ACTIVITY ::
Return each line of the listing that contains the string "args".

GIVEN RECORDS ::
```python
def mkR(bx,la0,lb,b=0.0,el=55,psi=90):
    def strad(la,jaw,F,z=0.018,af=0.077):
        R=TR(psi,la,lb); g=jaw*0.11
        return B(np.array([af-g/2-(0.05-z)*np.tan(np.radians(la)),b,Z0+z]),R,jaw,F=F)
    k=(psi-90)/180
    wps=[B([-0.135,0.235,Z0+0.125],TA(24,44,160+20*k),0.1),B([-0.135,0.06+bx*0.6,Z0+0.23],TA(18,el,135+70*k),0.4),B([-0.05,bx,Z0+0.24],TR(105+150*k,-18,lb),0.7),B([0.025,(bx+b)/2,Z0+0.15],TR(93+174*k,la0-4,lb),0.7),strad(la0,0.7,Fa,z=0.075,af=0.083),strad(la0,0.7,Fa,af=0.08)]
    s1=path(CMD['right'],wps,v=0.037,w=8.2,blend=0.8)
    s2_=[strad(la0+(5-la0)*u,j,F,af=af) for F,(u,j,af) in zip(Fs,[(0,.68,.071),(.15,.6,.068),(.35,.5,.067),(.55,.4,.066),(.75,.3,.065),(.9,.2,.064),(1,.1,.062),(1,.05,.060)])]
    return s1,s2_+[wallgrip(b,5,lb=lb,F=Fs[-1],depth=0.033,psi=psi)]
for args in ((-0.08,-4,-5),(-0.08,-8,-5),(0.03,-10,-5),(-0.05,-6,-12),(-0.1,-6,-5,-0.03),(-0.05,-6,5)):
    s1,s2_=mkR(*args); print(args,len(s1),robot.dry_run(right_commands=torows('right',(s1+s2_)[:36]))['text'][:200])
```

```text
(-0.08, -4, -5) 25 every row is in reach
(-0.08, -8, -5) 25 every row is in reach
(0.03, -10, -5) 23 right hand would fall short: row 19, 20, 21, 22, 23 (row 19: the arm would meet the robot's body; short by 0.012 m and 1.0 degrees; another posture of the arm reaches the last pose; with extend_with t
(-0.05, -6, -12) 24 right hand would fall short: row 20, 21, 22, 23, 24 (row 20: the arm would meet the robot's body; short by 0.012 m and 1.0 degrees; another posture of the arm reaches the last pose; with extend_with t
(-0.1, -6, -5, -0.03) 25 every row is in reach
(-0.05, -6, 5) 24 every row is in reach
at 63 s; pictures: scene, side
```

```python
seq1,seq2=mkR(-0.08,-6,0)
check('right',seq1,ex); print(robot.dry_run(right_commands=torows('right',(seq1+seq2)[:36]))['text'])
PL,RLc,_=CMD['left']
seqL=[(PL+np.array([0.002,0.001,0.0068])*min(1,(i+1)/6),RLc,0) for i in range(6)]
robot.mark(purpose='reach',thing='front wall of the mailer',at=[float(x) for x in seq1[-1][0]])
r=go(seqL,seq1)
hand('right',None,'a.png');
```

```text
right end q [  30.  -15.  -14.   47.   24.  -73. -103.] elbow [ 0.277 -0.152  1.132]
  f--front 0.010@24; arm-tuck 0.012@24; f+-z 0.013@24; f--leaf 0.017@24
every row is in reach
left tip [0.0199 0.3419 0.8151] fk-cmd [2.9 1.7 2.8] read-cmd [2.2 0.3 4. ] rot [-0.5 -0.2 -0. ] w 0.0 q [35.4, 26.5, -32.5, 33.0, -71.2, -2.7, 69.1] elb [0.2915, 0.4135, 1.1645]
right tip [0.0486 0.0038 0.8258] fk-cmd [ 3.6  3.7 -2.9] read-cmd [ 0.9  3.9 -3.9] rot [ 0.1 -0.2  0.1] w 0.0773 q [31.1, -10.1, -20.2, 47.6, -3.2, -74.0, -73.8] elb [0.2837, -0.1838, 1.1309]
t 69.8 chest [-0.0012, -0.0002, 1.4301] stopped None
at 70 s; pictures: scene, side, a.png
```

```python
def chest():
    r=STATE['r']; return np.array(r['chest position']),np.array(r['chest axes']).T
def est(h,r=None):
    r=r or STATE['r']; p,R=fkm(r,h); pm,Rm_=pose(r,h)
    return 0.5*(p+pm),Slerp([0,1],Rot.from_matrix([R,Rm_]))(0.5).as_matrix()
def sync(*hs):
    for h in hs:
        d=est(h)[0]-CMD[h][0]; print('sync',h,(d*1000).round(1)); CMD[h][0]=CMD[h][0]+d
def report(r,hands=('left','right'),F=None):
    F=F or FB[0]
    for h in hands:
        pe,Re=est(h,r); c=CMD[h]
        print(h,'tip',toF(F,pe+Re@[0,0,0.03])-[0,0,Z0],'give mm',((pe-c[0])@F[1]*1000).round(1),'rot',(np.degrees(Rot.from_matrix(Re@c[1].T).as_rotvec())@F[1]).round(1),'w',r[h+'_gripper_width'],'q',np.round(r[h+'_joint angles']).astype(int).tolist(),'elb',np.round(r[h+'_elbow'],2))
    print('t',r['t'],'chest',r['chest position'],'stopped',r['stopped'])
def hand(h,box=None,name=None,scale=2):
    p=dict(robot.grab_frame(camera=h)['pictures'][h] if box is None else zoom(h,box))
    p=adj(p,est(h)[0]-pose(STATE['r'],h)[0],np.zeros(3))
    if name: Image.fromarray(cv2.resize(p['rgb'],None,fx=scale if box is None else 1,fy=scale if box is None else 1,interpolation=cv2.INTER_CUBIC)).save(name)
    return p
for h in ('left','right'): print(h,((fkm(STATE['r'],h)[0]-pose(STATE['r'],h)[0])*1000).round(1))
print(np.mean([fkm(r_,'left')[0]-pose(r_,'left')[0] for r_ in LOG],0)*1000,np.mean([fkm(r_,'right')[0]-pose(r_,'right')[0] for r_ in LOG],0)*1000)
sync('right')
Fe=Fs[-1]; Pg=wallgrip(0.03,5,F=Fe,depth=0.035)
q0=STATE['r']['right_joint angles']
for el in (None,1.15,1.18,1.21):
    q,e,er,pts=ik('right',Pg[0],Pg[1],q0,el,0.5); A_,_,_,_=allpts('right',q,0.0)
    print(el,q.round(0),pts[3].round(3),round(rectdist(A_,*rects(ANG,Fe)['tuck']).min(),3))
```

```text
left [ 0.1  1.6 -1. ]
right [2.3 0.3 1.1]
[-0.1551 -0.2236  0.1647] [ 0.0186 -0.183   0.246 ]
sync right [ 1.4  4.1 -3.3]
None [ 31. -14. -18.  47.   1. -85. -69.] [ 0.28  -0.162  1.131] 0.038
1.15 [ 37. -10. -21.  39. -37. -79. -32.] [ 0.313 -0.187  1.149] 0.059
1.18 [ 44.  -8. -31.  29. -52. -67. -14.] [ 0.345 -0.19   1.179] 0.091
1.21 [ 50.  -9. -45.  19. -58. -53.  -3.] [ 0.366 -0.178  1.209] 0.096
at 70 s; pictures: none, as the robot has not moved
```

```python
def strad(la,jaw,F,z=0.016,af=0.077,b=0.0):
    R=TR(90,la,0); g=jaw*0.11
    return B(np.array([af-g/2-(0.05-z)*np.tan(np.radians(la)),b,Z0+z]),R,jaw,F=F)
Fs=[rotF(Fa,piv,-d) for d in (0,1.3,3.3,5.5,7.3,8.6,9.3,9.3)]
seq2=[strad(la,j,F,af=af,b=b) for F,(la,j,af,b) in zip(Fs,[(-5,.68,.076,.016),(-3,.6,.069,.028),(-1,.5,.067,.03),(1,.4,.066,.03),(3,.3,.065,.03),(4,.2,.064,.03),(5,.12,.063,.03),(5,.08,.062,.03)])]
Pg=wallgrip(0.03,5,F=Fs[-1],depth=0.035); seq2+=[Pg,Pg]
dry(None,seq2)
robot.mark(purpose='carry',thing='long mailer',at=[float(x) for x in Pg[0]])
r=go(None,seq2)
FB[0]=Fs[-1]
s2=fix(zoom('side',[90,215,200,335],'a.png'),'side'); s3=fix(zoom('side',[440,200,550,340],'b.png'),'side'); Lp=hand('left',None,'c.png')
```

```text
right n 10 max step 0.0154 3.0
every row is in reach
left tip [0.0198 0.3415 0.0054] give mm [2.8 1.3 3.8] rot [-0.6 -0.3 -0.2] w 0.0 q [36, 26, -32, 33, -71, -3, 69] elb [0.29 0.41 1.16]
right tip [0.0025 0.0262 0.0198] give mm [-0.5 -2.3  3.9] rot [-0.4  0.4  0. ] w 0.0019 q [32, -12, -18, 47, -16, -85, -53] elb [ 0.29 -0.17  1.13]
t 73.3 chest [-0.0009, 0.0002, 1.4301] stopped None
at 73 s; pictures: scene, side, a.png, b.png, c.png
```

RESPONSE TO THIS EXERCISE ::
for args in ((-0.08,-4,-5),(-0.08,-8,-5),(0.03,-10,-5),(-0.05,-6,-12),(-0.1,-6,-5,-0.03),(-0.05,-6,5)):
    s1,s2_=mkR(*args); print(args,len(s1),robot.dry_run(right_commands=torows('right',(s1+s2_)[:36]))['text'][:200])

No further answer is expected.